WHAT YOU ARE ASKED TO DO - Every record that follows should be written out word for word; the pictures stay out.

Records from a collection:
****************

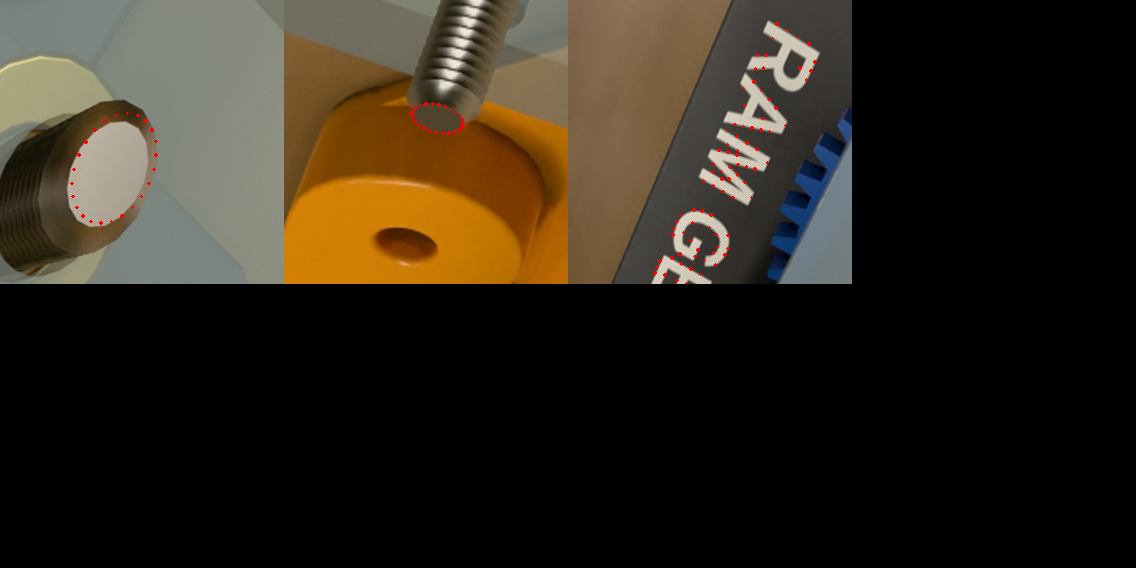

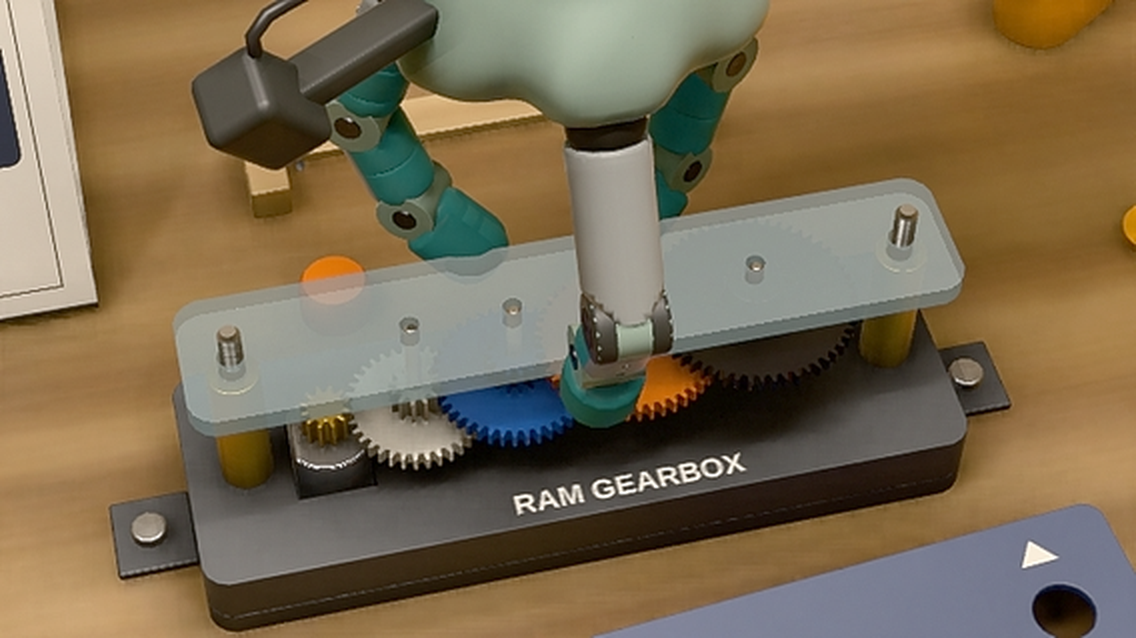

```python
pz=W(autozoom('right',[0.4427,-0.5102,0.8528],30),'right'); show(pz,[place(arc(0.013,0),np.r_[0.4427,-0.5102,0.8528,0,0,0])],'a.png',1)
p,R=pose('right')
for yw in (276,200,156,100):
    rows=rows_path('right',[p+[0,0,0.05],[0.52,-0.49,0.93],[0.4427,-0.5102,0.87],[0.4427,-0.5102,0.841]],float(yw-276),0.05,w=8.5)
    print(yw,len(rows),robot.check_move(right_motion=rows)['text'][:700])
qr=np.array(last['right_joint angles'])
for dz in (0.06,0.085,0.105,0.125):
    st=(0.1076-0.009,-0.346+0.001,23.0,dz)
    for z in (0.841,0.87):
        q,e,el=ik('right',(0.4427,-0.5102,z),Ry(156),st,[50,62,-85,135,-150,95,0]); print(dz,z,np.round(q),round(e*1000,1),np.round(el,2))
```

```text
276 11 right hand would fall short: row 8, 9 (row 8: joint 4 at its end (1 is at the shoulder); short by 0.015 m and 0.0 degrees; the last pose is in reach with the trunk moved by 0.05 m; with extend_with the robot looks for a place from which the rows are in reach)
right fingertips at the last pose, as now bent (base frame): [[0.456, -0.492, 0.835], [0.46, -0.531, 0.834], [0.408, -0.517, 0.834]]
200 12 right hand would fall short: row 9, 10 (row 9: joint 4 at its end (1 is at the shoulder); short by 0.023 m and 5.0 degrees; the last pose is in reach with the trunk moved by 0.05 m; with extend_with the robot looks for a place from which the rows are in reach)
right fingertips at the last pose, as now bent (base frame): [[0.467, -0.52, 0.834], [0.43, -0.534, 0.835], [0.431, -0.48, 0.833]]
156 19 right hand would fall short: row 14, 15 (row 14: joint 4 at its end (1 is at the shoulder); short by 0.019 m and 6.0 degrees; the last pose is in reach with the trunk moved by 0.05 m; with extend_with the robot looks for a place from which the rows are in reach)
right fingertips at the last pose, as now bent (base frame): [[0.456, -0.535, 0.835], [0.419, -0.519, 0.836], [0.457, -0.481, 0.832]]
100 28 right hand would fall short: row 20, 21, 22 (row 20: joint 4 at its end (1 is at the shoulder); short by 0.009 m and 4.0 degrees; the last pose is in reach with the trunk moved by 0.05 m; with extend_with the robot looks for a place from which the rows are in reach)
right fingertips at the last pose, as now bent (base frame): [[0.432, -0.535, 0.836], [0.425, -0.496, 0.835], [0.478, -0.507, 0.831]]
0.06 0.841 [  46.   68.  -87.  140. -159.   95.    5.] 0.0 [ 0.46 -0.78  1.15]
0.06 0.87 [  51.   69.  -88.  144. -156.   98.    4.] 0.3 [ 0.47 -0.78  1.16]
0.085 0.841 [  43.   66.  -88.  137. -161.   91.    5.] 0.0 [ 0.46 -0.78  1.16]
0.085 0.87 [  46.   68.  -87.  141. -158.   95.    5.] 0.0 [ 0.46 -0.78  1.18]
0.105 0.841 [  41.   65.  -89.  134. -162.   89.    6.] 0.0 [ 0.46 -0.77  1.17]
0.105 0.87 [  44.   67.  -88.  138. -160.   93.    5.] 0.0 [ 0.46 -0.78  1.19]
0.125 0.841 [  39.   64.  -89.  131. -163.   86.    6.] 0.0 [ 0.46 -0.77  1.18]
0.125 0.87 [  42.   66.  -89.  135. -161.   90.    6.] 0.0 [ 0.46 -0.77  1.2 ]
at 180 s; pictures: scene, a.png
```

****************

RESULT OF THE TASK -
```python
pz=W(autozoom('right',[0.4427,-0.5102,0.8528],30),'right'); show(pz,[place(arc(0.013,0),np.r_[0.4427,-0.5102,0.8528,0,0,0])],'a.png',1)
p,R=pose('right')
for yw in (276,200,156,100):
    rows=rows_path('right',[p+[0,0,0.05],[0.52,-0.49,0.93],[0.4427,-0.5102,0.87],[0.4427,-0.5102,0.841]],float(yw-276),0.05,w=8.5)
    print(yw,len(rows),robot.check_move(right_motion=rows)['text'][:700])
qr=np.array(last['right_joint angles'])
for dz in (0.06,0.085,0.105,0.125):
    st=(0.1076-0.009,-0.346+0.001,23.0,dz)
    for z in (0.841,0.87):
        q,e,el=ik('right',(0.4427,-0.5102,z),Ry(156),st,[50,62,-85,135,-150,95,0]); print(dz,z,np.round(q),round(e*1000,1),np.round(el,2))
```

```text
276 11 right hand would fall short: row 8, 9 (row 8: joint 4 at its end (1 is at the shoulder); short by 0.015 m and 0.0 degrees; the last pose is in reach with the trunk moved by 0.05 m; with extend_with the robot looks for a place from which the rows are in reach)
right fingertips at the last pose, as now bent (base frame): [[0.456, -0.492, 0.835], [0.46, -0.531, 0.834], [0.408, -0.517, 0.834]]
200 12 right hand would fall short: row 9, 10 (row 9: joint 4 at its end (1 is at the shoulder); short by 0.023 m and 5.0 degrees; the last pose is in reach with the trunk moved by 0.05 m; with extend_with the robot looks for a place from which the rows are in reach)
right fingertips at the last pose, as now bent (base frame): [[0.467, -0.52, 0.834], [0.43, -0.534, 0.835], [0.431, -0.48, 0.833]]
156 19 right hand would fall short: row 14, 15 (row 14: joint 4 at its end (1 is at the shoulder); short by 0.019 m and 6.0 degrees; the last pose is in reach with the trunk moved by 0.05 m; with extend_with the robot looks for a place from which the rows are in reach)
right fingertips at the last pose, as now bent (base frame): [[0.456, -0.535, 0.835], [0.419, -0.519, 0.836], [0.457, -0.481, 0.832]]
100 28 right hand would fall short: row 20, 21, 22 (row 20: joint 4 at its end (1 is at the shoulder); short by 0.009 m and 4.0 degrees; the last pose is in reach with the trunk moved by 0.05 m; with extend_with the robot looks for a place from which the rows are in reach)
right fingertips at the last pose, as now bent (base frame): [[0.432, -0.535, 0.836], [0.425, -0.496, 0.835], [0.478, -0.507, 0.831]]
0.06 0.841 [  46.   68.  -87.  140. -159.   95.    5.] 0.0 [ 0.46 -0.78  1.15]
0.06 0.87 [  51.   69.  -88.  144. -156.   98.    4.] 0.3 [ 0.47 -0.78  1.16]
0.085 0.841 [  43.   66.  -88.  137. -161.   91.    5.] 0.0 [ 0.46 -0.78  1.16]
0.085 0.87 [  46.   68.  -87.  141. -158.   95.    5.] 0.0 [ 0.46 -0.78  1.18]
0.105 0.841 [  41.   65.  -89.  134. -162.   89.    6.] 0.0 [ 0.46 -0.77  1.17]
0.105 0.87 [  44.   67.  -88.  138. -160.   93.    5.] 0.0 [ 0.46 -0.78  1.19]
0.125 0.841 [  39.   64.  -89.  131. -163.   86.    6.] 0.0 [ 0.46 -0.77  1.18]
0.125 0.87 [  42.   66.  -89.  135. -161.   90.    6.] 0.0 [ 0.46 -0.77  1.2 ]
at 180 s; pictures: scene, a.png
```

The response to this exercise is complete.